Miss Withers pursed her lips very tightly. “I only know
who.

“Well, spill it!”

She shook her head. “What good would it be for me to tell you, or anybody down at Headquarters either? It’s too fantastic, too impossible. Nobody would believe me, and I haven’t got any proof. It’s just a hunch, but I know it’s right.”

The Inspector forgot himself so far as to hurl his dead cigar across the room. “Tell me … who is it? The flower of the old South, Mr. A. Robert Stevenson? Waldo Emerson Macfarland, who writes an essay every day and two on Sunday? One of the other teachers—say that big husky Pearson girl who wears low-heeled shoes and mannish clothes?”

“I’m making no announcements now,” insisted Hildegarde Withers. “If I told you what I’m thinking, you would have the Sergeant and probably those two blundering detectives Allen and Burns making an arrest within five minutes. And then you’d discover, after a few weeks, that there wasn’t sufficient evidence against that person to convict, and the case would be dropped.”

“Maybe it would and maybe it wouldn’t,” the Inspector argued. “Say, I bet I know who you’re putting the finger on! A woman could have done this job, hatchet and shovel and all!”

Miss Withers kept her face impassive. “Remember one thing while you’re guessing, Oscar Piper. The murderer of Anise Halloran was smart and clever. This is one of the most diabolic and ingenious plots I’ve ever heard of, but also the most confusing. Because things are not what they seem….”

“Skim milk masquerades as cream …” chimed in the Inspector, finishing the old ditty.

“Exactly. And the whole thing was planned to represent a crime of passion, but there was about as much passion in it really as a butcher shows when he does whatever is done to a steer. The murderer figured on everything, and provided for every possibility except bad luck.”

“And that bad luck?”

“Was being too careful of details like shoes,” Miss Withers finished. “Now if you can figure out anything from that point, you’re welcome to it….”

She broke off suddenly as the door opened and the round, inquiring face of Sergeant Taylor showed itself.

He touched his hat to Miss Withers, and then went to the foot of the bed. “How’r yuh, Chief?”

“Don’t ‘chief’ me,” said Piper bitterly. “You’re graduated out of my class now into the psycho-criminology class, or so I hear. Go back and take your orders from Professor Pfoof, or whatever his name is.”

“That’s what I came up here about,” said Taylor unhappily. “All that psycho-what-you-call-it business is washed up, Chief. The Commissioner is sore as a boil about Professor Pfaffle’s resigning before he could fire him, and then running straight to the District Attorney with his pet theory about Anderson. They say the D.A. is going to have Anderson indicted before the Grand Jury according to Pfaffle’s statement of the case, and the Commissioner said I was to come up here and get any suggestions you or Miss Withers might give me. He says we need a new angle on the case …”

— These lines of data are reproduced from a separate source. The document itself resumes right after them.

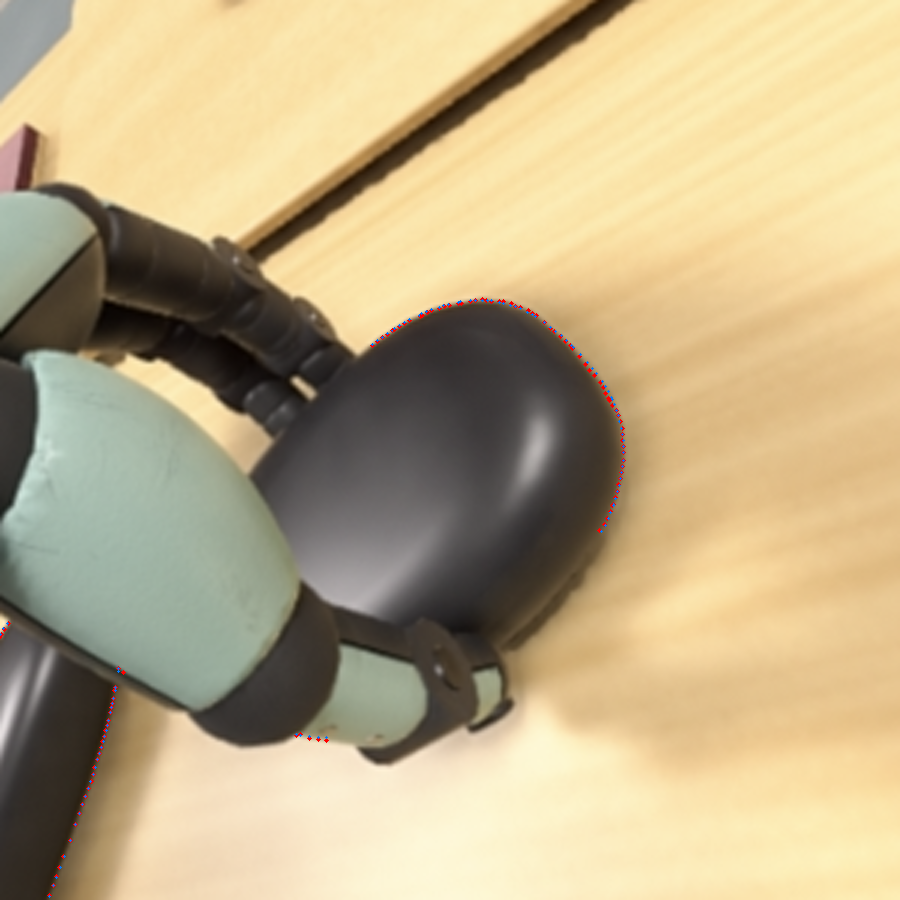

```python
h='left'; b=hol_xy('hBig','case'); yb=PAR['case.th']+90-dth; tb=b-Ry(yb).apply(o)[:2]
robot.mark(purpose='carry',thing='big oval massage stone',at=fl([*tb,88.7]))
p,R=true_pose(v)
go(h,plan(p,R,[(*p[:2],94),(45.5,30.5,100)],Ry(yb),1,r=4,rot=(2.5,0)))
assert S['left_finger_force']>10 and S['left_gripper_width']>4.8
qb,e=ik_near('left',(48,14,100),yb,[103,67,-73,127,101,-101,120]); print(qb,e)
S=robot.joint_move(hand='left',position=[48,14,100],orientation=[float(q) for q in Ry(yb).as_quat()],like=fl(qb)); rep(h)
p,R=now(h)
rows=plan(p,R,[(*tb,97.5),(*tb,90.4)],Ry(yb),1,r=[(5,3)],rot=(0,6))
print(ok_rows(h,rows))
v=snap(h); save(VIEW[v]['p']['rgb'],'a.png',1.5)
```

The Inspector smiled grimly. “So that’s the theme song, eh? The honor of the dear old department is at stake again. And so the Commissioner wants me, lying here in bed, to dope out a new Hatchet Fiend for him and show up Pfaffle! Well, he can …”

“Oscar!” Miss Withers rubbed her nose, vigorously. “I have the germ of an idea. Now if the Sergeant will follow it….”

“Yeah,” said Taylor bitterly. “I followed one of your ideas, and now I’m going to be sued for false arrest by that Curran girl you were sure had something to do with the case!”